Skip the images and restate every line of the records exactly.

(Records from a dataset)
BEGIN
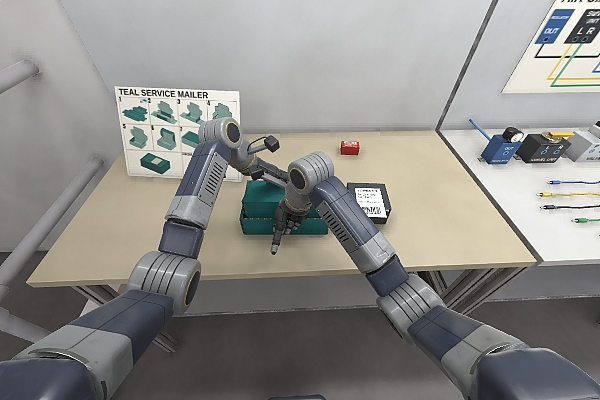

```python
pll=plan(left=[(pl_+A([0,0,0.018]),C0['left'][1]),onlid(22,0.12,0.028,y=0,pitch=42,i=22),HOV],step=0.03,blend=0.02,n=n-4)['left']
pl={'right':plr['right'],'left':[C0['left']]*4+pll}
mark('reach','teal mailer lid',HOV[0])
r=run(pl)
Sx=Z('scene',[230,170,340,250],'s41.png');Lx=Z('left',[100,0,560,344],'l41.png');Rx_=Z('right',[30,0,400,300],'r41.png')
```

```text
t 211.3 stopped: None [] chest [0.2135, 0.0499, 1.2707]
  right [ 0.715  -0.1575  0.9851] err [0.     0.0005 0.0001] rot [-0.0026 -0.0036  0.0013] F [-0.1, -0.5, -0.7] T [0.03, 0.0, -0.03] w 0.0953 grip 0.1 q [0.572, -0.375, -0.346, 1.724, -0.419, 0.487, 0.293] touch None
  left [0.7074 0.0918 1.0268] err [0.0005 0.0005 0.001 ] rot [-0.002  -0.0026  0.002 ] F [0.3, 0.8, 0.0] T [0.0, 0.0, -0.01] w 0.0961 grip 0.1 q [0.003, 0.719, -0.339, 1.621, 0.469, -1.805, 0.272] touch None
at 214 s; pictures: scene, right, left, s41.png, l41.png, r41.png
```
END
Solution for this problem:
```python
pll=plan(left=[(pl_+A([0,0,0.018]),C0['left'][1]),onlid(22,0.12,0.028,y=0,pitch=42,i=22),HOV],step=0.03,blend=0.02,n=n-4)['left']
pl={'right':plr['right'],'left':[C0['left']]*4+pll}
mark('reach','teal mailer lid',HOV[0])
r=run(pl)
Sx=Z('scene',[230,170,340,250],'s41.png');Lx=Z('left',[100,0,560,344],'l41.png');Rx_=Z('right',[30,0,400,300],'r41.png')
```

```text
t 211.3 stopped: None [] chest [0.2135, 0.0499, 1.2707]
  right [ 0.715  -0.1575  0.9851] err [0.     0.0005 0.0001] rot [-0.0026 -0.0036  0.0013] F [-0.1, -0.5, -0.7] T [0.03, 0.0, -0.03] w 0.0953 grip 0.1 q [0.572, -0.375, -0.346, 1.724, -0.419, 0.487, 0.293] touch None
  left [0.7074 0.0918 1.0268] err [0.0005 0.0005 0.001 ] rot [-0.002  -0.0026  0.002 ] F [0.3, 0.8, 0.0] T [0.0, 0.0, -0.01] w 0.0961 grip 0.1 q [0.003, 0.719, -0.339, 1.621, 0.469, -1.805, 0.272] touch None
at 214 s; pictures: scene, right, left, s41.png, l41.png, r41.png
```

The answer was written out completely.